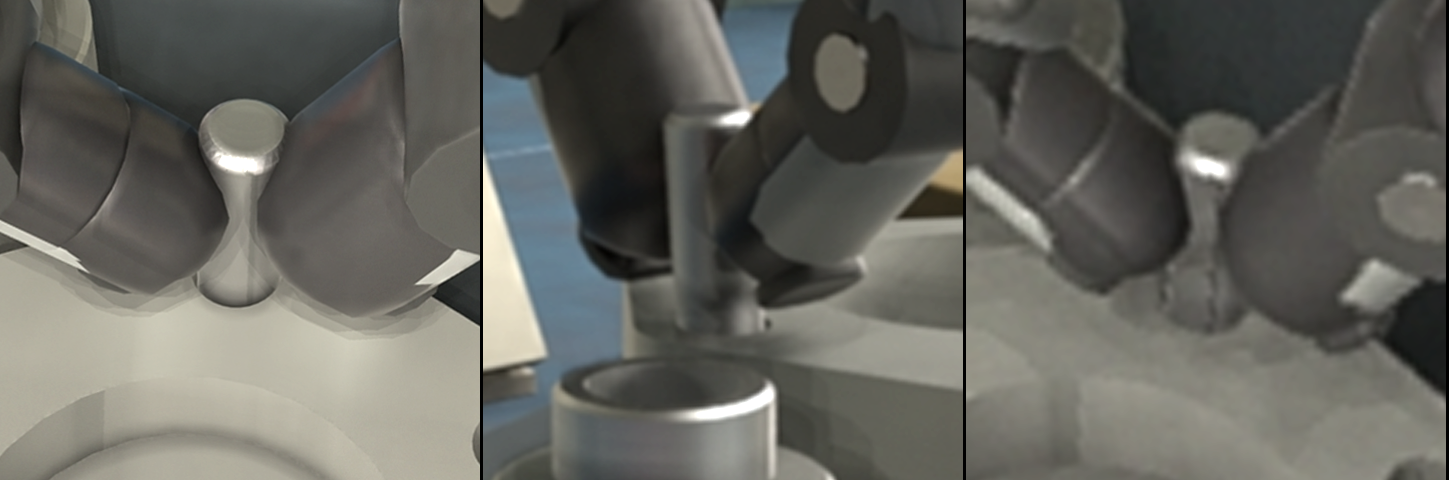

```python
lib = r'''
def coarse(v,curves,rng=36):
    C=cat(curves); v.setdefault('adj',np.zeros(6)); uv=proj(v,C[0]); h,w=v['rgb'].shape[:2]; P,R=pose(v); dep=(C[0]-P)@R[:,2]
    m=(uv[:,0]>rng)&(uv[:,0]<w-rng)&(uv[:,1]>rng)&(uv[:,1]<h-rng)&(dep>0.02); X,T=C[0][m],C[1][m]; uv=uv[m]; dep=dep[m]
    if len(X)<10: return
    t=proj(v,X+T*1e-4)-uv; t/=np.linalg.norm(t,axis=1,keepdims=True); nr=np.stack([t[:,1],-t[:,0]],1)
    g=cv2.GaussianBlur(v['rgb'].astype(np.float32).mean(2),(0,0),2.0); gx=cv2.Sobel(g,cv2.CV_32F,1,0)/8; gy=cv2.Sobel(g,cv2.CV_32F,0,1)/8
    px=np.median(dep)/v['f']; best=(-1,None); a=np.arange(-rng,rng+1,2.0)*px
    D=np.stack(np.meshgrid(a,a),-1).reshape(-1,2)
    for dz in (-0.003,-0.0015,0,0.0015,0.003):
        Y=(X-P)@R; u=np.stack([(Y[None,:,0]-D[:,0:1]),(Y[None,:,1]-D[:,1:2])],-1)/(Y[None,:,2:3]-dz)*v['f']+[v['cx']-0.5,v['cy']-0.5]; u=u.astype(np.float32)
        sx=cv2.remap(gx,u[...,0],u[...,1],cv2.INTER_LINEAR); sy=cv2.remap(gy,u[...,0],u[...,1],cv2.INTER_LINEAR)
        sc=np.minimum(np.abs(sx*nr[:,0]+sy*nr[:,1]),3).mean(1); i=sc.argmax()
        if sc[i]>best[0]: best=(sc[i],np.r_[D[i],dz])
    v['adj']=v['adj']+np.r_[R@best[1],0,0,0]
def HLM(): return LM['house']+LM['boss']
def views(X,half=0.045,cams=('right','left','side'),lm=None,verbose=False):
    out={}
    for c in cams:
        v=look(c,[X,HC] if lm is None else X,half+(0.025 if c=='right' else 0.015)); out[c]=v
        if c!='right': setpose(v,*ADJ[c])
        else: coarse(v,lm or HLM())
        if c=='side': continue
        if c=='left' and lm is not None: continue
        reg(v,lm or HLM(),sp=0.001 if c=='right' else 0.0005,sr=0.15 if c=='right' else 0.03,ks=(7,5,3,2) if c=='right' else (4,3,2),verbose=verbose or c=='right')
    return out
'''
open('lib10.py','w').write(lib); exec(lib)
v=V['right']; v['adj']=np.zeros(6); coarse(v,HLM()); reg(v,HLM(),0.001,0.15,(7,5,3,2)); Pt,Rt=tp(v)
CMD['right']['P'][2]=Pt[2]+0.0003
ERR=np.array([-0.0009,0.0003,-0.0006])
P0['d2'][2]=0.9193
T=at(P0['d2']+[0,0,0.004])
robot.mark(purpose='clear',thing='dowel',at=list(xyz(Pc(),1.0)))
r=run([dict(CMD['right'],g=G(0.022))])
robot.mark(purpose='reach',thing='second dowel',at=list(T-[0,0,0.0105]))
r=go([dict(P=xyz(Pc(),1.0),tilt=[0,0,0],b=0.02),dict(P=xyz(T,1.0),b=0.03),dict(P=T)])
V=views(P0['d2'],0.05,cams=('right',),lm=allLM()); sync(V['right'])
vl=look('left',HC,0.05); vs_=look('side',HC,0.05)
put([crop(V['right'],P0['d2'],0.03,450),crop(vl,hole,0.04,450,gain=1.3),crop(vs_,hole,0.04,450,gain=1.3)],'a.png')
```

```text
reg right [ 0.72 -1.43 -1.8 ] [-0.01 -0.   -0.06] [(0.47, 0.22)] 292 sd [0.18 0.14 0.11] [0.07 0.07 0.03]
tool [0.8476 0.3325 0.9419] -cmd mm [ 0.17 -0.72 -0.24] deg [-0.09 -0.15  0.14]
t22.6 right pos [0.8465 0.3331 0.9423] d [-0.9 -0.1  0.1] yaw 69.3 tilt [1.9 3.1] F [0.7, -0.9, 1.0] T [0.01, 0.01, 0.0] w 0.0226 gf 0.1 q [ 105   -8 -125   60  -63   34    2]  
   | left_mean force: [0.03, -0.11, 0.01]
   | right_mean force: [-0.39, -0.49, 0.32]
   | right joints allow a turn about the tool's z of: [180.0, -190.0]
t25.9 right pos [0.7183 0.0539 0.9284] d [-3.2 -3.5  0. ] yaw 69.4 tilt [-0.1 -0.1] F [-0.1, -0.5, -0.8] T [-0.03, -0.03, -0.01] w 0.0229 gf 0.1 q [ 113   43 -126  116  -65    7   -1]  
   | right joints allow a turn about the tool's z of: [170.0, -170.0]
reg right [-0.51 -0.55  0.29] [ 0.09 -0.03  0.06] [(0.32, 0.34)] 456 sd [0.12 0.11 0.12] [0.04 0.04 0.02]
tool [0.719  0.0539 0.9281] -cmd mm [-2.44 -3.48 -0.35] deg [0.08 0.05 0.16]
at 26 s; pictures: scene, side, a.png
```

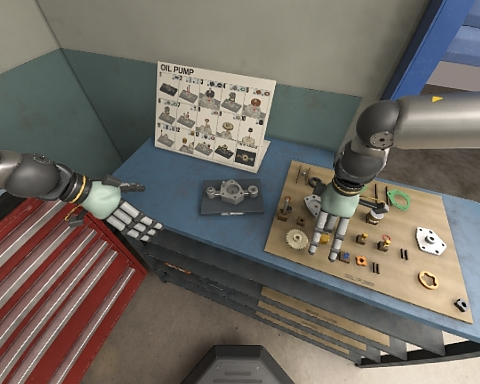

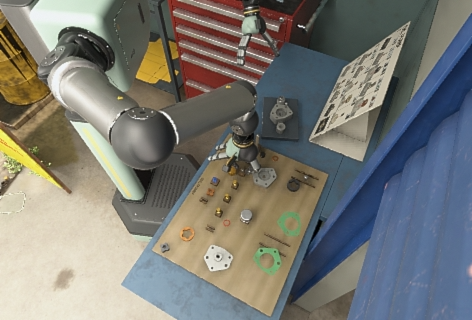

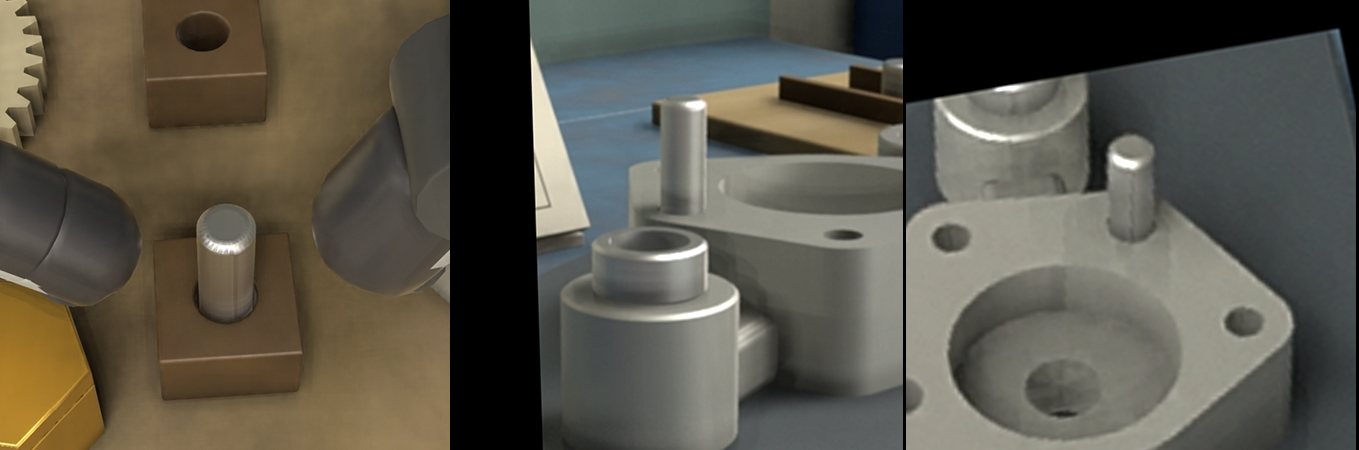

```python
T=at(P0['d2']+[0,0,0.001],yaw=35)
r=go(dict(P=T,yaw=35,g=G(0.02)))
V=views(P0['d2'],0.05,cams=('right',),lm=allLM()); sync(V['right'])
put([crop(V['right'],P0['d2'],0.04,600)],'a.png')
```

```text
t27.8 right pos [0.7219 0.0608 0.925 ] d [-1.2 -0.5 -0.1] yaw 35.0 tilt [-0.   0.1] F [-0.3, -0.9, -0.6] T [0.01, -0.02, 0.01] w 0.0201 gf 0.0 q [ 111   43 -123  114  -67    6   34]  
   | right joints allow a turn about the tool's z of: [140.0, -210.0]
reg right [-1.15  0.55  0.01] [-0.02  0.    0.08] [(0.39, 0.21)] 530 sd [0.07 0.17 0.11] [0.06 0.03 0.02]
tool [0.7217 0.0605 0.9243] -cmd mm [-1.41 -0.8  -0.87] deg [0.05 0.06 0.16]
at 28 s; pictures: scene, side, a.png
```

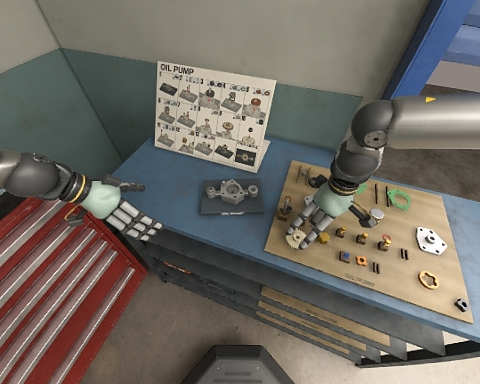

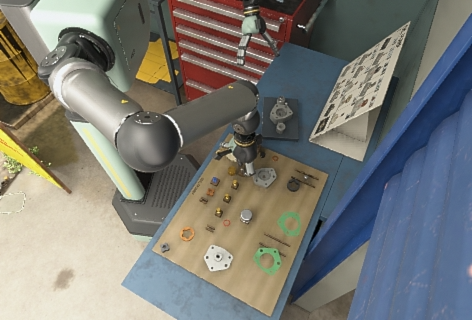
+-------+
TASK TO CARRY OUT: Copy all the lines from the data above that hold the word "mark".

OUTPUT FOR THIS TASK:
robot.mark(purpose='clear',thing='dowel',at=list(xyz(Pc(),1.0)))
robot.mark(purpose='reach',thing='second dowel',at=list(T-[0,0,0.0105]))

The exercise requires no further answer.